BF26: After 15 years, Kate Lynch is back in the Blyth Festival's director's chair
BY SHAWN LOUGHLIN
Kate Lynch, the renowned Canadian theatre actor, director and professor, is back at the Blyth Festival this year after a 15-year hiatus, reuniting her with what she says is one of her very favourite places in the world.
Lynch will be directing Leann Minogue’s Dry Streak. It will be her first time back in Blyth since she wrote Early August - a satirical look behind the scenes of a small-town theatre not unlike the Blyth Festival - as part of the 2011 season. In the time that she has been away from one of her favourite places in the world, she has spent much of her time teaching theatre at the University of Toronto, directing in Toronto and Prince Edward Island and keeping her improvisational skills sharp.
Lynch has already relished the relationship she has developed with Minogue as they have had virtual meetings and worked together to update the script and bring in a few minor changes to the nearly-40-year-old play. The two have hit it off and have discovered a tremendous working relationship in the lead-up to the premiere.
She said she wasn’t familiar with the play beforehand, but that she was instantly very impressed with what she read. She says that it’s funny and deals with serious issues in a way that’s home in a community like Blyth or the community the show called home in Saskatchewan so many years earlier.
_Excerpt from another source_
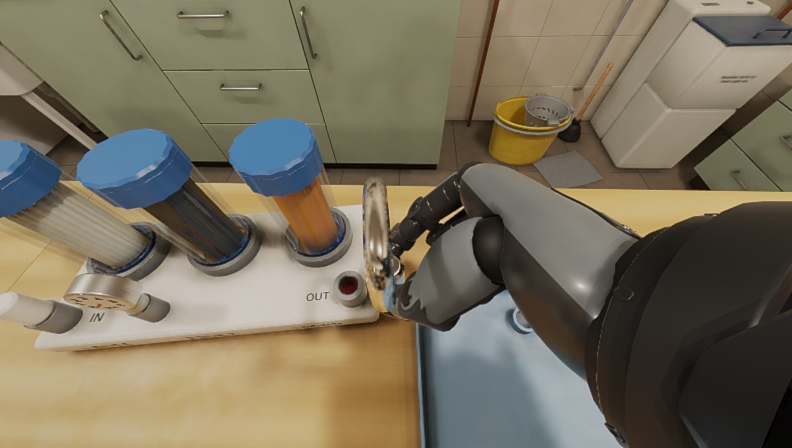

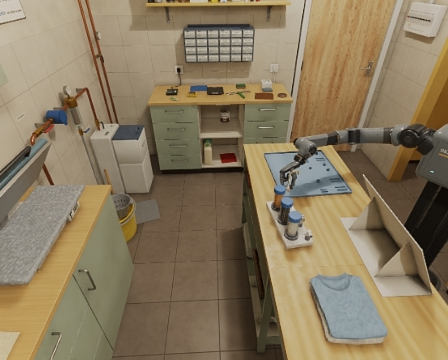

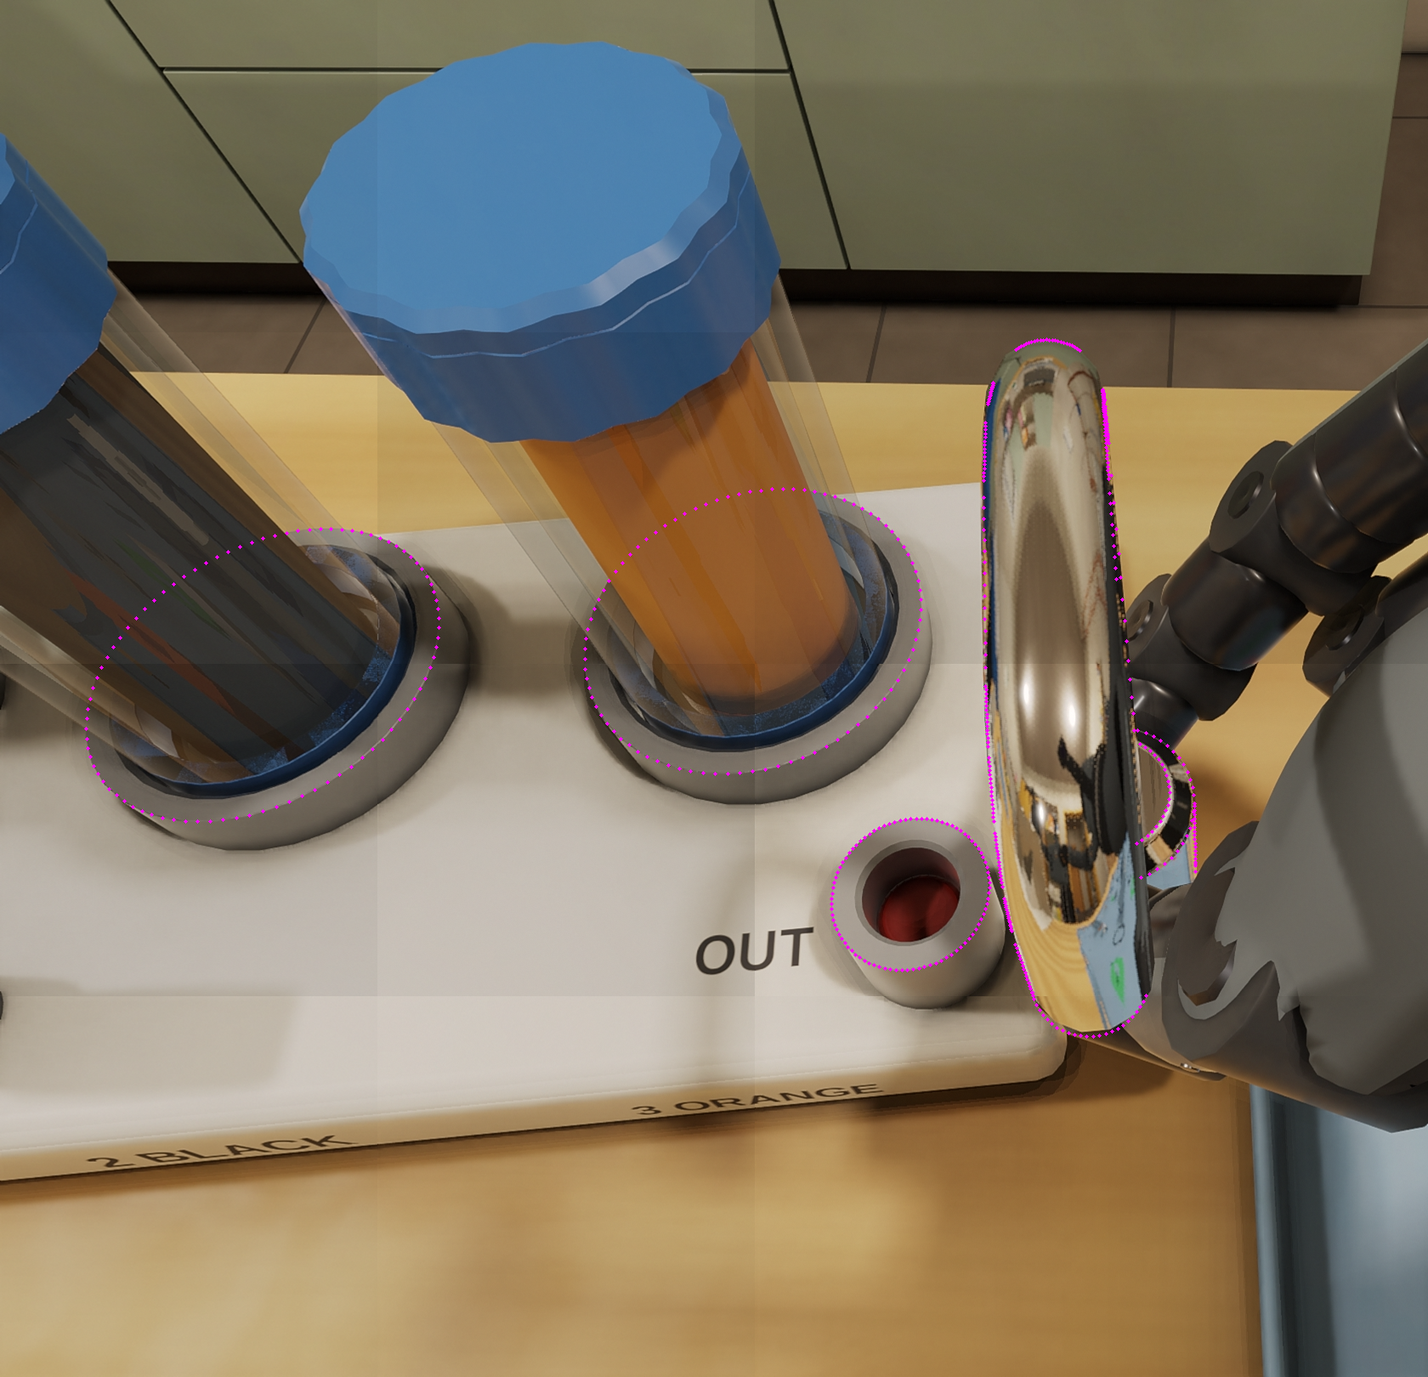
As for the Blyth Festival itself, Lynch says it holds such a solid place in her heart because of just how special it is. The work produced at the Festival is so brave and so unique, she says, that it elevates it head and shoulders above others. There are many summer theatres across Canada, but there are few that do what the Festival does and at such a high level of creativity.
Lynch has, for years, been a titan of the Canadian entertainment scene, spending most of her life as one of the top theatre directors in the country. However, she began her career in film and television, working with some of the biggest names in the industry in the late 1970s and early 1980s.
In 1979, Lynch was chosen by famed director Ivan Reitman to star in Meatballs opposite the great Bill Murray. Reitman has spoken at length about the casting of strong women opposite the Academy Award nominee, invoking the names of Lynch and Sigourney Weaver as such women.
Reitman has also lauded Lynch’s improvisatory skills, saying that is why she hired her for the film, which is seen as a precursor to Reitman’s work on some of the best comedies of the 1980s, including Stripes, Ghostbusters and Twins.
It should be mentioned that Lynch won the 1980 Genie Award for Best Actress (now the Canadian Screen Awards) for her work in the film. Lynch was awarded at the first-ever Best Actress Genie Award, with the first installment of the Genie Awards being handed out that year on March 20 in Toronto. The winner of the Best Actor Award that year was none other than Christopher Plummer.
Lynch would continue to work consistently, amassing eight film and 30 television credits from the late 1970s to the mid-1990s when she took a short break. She would return in the mid-2000s and continue well into the mid-2010s, all while working consistently in the Canadian theatre world as well.
She has spent much of her life and career as a voice and acting teacher at the University of Toronto, while also directing notable productions at the Stratford and Shaw Festivals, as well as the Theatre Passe Muraille and the Blyth Festival, including The Nuttalls, Courting Johanna and others.